Ces dernières années, la féria de Vic ne fut en fait qu’un urinoir géant et une aire de castagne. La différence entre la féria de Vic et les rave parties ou la fête de la bière à Munich, c’est que ces deux dernières s’affichent pour ce qu’elles sont alors que la féria est devenue un prétexte, une dissimulation tissée (c’est le sens du mot latin qui a donné texte) pour justifier une posture. Lors de la dernière édition, 500 personnes ont été secourues, 200 ont été contrôlées très alcoolisées. Des Vicois se sont retrouvés avec 15 tentes plantées dans leur jardin, agrémentés de vomi, d’urine et d’excréments. D'autres, qui avaient fui ce capharnaüm, ont retrouvé leurs maisons forcées, leur literie éventrée, leurs frigo et congélateur vidés. On a vu une jeune fille, entourée de ses potes, lancer à la figure d’une autochtone une bassine pleine d’urine. Comme la victime s’enquérait du comment du pourquoi de ce geste, il lui fut répondu qu’il s’agissait d’un défi : si la fille échouait, elle se faisait violer par tous ses potes. Je ne sais si la personne aspergée eut l’idée de conseiller à cette pauvre nana de choisir un peu mieux ses relations… Les commerçants ont longtemps cru que ce grand moment qui attirait 35000 personnes, dont une forte proportion de saoulards, rapportait de l’argent à la cité, alors que c’était l’inverse puisque cela lui coûtait au bas mot 150000 euros. Ces dernières années, 300 gendarmes, payés par la collectivité, n’ont jamais pu contrôler la situation.

 

Le maire (socialiste) de Vic décida d’organiser un référendum sur la continuation, ou non, de ce délire collectif. À une courte majorité, la population se prononça pour la suspension de la féria pour les deux années à venir. Le conseil municipal vota également en ce sens, la suspension n’ayant aucune incidence sur l’activité taurine. Dans l’esprit du maire, il s’agissait de retrouver à court terme une fête plus « propre », une vraie fête.

 

En Europe, les fêtes et autres férias ont une origine religieuse, comme le théâtre d’ailleurs.

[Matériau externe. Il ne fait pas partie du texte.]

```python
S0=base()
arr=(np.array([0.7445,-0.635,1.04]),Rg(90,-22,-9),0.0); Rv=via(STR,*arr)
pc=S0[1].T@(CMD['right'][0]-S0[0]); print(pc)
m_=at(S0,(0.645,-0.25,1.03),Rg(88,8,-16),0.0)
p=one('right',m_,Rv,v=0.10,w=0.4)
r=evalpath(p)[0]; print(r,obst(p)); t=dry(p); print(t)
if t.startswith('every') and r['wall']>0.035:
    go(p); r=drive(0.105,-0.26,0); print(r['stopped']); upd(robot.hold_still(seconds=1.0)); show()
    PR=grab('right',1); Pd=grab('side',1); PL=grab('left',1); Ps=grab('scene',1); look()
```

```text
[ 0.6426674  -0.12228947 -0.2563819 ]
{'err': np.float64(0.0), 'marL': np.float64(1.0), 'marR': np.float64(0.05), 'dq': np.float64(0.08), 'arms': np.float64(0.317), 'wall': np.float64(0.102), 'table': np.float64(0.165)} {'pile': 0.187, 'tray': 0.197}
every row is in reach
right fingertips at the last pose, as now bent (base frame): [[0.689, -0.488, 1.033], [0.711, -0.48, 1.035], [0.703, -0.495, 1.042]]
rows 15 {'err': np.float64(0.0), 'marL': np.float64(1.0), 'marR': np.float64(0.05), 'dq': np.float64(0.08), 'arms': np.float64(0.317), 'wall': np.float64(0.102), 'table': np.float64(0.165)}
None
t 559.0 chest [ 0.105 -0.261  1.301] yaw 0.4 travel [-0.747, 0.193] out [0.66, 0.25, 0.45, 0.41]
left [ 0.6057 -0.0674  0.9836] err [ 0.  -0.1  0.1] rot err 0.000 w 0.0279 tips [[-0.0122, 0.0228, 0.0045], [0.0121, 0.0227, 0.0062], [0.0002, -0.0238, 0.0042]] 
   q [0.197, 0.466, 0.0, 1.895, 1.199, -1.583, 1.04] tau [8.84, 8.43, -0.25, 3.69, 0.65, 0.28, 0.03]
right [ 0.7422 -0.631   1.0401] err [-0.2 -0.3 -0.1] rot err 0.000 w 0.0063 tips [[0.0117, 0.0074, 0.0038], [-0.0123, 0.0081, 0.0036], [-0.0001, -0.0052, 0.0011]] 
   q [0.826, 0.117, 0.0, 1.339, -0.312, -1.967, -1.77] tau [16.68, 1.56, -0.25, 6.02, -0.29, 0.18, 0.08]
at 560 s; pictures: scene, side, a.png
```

Le mot kermesse vient du néerlandais kerkmissequi signifie fête paroissiale. Ces fêtes reflètent toujours les idéologies, les inconscients collectifs des peuples. Elles subsument les activités les plus vitales des collectivités – comme les récoltes – auxquelles elles donnent un sens. L’origine des férias comme celle de Vic remonte aux Fêtes (religieuses) des Fous que l’on retrouve dans les tableaux des Brueghel ou dans les pièces de Shakespeare. En français, cette Fête des Fous était également nommée fête de l’Âne, des Sous-Diacres, des Diacres-Saouls, des Cornards. À l’origine il s’agissait de célébrer l’âne qui porta Jésus lors de son entrée à Jérusalem. Cette fête avait lieu en janvier, le jour de la Circoncision. Une fois l’office chanté, une procession se mettait en branle, d’abord normalement, puis dans le désordre. D’une certaine manière, on organisait l’anomie. Dans certaines églises, autour de la saint Jean, un jeune clerc était nomme évêque des fous, Episcopus stultorum (l’anglais a gardé le verbe to stultify qui signifie abrutir). Il recevait les mêmes honneurs que le vrai évêque.

 

Dans des sociétés où le paramètre des classes d’âge importait au plus haut point, les jeunes étaient à l’honneur pendant ces quelques jours qui marquaient leur revanche symbolique sur les vieux. Les célibataires mâles pouvaient accomplir le rituel de la flagellation des femmes pour assurer leur fécondité. La parole critique, la satire étaient libérées. Le charivari, ce remue-ménage (et méninges) extrêmement sonore avait libre court. Les chanoines devaient nourrir gratuitement les fêtards. Nous étions donc en pleine rupture, en pleine transgression. Ces fêtes servaient de soupape de sécurité. La pression des contraintes sociales était relâchée.

 

Il s'agissait de conduites, non de subversion, mais d’inversion. Par définition, une inversion est le retournement d’un modèle, un changement radical du sens. Ce qui signifie que l’anomalie part d’un point fixe, d’un référent. Le problème est que dans le monde d’aujourd’hui, dans nos sociétés régies par les banquiers et leurs hommes de main, le référent absolu est un individu désincarné qui n’a aucune réalité, un être sans repères parce que tout est prétendument possible.

 

Pour beaucoup, c’est ainsi que « les hommes vivent », hors du sens, de la raison, tels des girouettes affolées. Ils se trompent de cause, d’ennemis, embrassent Marine Le Pen (qui ne s’appelle même pas Marine) comme ils embrasseraient tout autre démagogue parce que c’est « leur choix ». Ils ont l’alcool et le vomi désespérés.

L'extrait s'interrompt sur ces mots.